誘拐騒動その後
騒動後、ある日の川辺にて。小太郎と篝は話し合っていた。
とある川辺にてーー
篝と小太郎はゴザを敷いて座っていた。
「……て言うわけで、俺は一切の責任は負わなくていいことになったんだ」
「へぇ〜、それであの壬生狼……じゃない、永倉はどうなったんだ」
「……今回は、兄さん単独で動いたし、一般人(虎之助)を危険にさらしたことで当分の間、蟄居を命じられました……」
「そっか……」
小太郎は作った握り飯を竹かごに詰めて持ってきていた。
「小太郎、こんなこと言いたくねぇけど……あの時、お前が永倉に運ばれている時、まじで心配した。お前が死ぬんじゃないかと……」
篝は小太郎が用意した握り飯を食い、茶を飲む。
小太郎が用意した握り飯は篝がほぼ食っていて籠の中の握り飯はもう半分しか残っていなかった。
「でもあの時の永倉の表情を見て……思っちまったんだ。
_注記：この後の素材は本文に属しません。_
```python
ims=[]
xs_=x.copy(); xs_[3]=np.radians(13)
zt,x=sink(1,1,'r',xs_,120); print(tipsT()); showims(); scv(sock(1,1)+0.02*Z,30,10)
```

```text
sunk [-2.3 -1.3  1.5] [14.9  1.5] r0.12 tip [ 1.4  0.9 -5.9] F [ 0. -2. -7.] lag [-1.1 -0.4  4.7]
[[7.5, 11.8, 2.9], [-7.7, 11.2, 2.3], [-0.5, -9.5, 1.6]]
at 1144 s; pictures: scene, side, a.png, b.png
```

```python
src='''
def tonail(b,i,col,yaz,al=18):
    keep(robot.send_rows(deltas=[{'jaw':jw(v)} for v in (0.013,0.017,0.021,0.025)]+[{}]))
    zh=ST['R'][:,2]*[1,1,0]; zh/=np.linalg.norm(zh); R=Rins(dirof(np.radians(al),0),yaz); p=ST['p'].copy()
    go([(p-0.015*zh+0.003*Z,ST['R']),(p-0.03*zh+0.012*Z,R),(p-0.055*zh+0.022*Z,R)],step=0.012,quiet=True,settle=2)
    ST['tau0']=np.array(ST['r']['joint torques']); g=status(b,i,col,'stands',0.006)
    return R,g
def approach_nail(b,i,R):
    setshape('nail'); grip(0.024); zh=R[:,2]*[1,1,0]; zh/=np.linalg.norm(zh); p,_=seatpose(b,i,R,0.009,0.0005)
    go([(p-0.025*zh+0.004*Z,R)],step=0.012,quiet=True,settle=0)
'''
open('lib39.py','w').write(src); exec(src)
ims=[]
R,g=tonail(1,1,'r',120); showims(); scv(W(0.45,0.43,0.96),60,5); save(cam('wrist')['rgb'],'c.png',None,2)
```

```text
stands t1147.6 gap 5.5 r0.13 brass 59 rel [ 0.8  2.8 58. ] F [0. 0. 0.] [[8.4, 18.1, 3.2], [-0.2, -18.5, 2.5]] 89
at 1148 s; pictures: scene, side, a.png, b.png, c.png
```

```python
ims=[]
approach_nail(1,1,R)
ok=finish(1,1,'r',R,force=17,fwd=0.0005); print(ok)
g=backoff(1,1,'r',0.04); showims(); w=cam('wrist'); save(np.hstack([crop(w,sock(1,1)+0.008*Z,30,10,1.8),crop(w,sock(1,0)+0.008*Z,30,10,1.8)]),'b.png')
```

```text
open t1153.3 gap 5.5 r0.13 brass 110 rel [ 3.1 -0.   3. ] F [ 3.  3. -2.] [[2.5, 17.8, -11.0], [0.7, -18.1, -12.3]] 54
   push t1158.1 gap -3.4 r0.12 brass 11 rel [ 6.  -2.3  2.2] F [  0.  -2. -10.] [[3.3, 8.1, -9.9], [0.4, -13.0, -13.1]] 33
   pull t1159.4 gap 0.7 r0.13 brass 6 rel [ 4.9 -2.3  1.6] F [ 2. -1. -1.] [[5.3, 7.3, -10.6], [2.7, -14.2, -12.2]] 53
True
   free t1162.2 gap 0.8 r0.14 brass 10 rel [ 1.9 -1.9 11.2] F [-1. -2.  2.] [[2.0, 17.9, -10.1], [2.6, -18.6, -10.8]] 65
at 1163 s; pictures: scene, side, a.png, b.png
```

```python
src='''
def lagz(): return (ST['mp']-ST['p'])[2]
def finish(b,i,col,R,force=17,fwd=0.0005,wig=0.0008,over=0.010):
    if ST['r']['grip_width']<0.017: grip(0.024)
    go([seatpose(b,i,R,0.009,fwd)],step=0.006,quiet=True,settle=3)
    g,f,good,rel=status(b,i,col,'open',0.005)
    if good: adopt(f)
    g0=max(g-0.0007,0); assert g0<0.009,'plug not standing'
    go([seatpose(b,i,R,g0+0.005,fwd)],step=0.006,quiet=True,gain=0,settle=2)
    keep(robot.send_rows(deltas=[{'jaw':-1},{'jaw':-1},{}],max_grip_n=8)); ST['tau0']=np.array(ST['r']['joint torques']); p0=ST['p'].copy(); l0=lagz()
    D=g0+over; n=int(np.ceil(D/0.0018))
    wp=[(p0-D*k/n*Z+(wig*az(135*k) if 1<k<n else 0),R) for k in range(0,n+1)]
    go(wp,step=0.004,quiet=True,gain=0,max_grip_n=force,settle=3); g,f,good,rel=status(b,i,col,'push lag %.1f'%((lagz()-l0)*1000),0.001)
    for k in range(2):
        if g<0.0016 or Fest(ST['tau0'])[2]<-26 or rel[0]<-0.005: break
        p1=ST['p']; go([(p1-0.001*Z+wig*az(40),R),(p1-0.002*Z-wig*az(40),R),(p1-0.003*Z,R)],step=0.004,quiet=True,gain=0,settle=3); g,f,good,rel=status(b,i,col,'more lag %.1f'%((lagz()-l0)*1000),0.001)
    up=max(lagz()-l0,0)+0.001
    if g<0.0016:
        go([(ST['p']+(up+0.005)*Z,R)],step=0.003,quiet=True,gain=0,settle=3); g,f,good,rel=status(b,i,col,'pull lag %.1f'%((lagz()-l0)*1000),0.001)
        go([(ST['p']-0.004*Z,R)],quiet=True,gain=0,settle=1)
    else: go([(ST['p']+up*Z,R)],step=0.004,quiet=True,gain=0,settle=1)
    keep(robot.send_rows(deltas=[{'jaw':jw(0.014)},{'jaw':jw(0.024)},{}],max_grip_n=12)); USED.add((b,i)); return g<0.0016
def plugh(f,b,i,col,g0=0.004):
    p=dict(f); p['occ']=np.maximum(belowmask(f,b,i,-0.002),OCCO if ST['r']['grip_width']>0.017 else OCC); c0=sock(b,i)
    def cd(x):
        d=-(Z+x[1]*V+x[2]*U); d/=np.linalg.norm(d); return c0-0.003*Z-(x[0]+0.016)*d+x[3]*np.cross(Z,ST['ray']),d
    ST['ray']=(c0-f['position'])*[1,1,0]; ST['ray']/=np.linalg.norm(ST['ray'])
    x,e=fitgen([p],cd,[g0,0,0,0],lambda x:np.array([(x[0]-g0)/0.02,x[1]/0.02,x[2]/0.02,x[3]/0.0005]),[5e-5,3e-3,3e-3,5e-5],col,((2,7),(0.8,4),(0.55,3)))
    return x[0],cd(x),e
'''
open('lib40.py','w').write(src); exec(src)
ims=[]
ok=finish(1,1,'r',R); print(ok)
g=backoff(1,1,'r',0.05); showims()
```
『あ、こいつに小太郎を任せとけばなんとかなる』って……」
それを聞いて、小太郎は顔を挙げた。
「……篝、兄さんどんな顔してた?」
「すげえ怖い顔だった」
「ふふふ、珍しいね。篝がそんなこと言うなんて」
(そっか……兄さん、そんな顔して助けてくれたんだ)
不謹慎だとはわかっているが、小太郎の頬が若干緩む。
「虎之助さんに聞いたんだけど、篝も助けに来てくれたんだね。ありがとう」
篝は小太郎の作ったたくあんを食べながら言う。
「あ?そんなの当たり前だろ?私の命は小太郎に助けられたようなもんなんだ。恩返しができてよかったよ、それにたくさん人が斬れたしな」
「ここにいたんですか山猫」
音もなく、気配もなくその男ーー沖田は篝の背後に立っていた。
「沖田さん……」
(そういえば沖田さんも助けに来てくれたんだった)
「沖田さんも、ありがとうございます」
小太郎はゴザの上で姿勢を正し、礼をする。
「……いいですよ礼なんて。それにたくさん人が斬れたし。僕にとってもよかった」
「沖田さんはお咎めなしだったんですか?」
「……ありましたよ。近藤先生の拳骨です」
小太郎のその言葉を聞いて篝は吹き出した。
「はっはっは!ザマァねえな!」
「山猫あなたもですよ。これから容保公のお達しがあるはずです」
「えっ」
「え……」
篝の最後の握り飯を掴んだ手が止まり、小太郎は困惑した。
近藤先生の拳骨(笑)近藤先生には素直な沖田が好きです。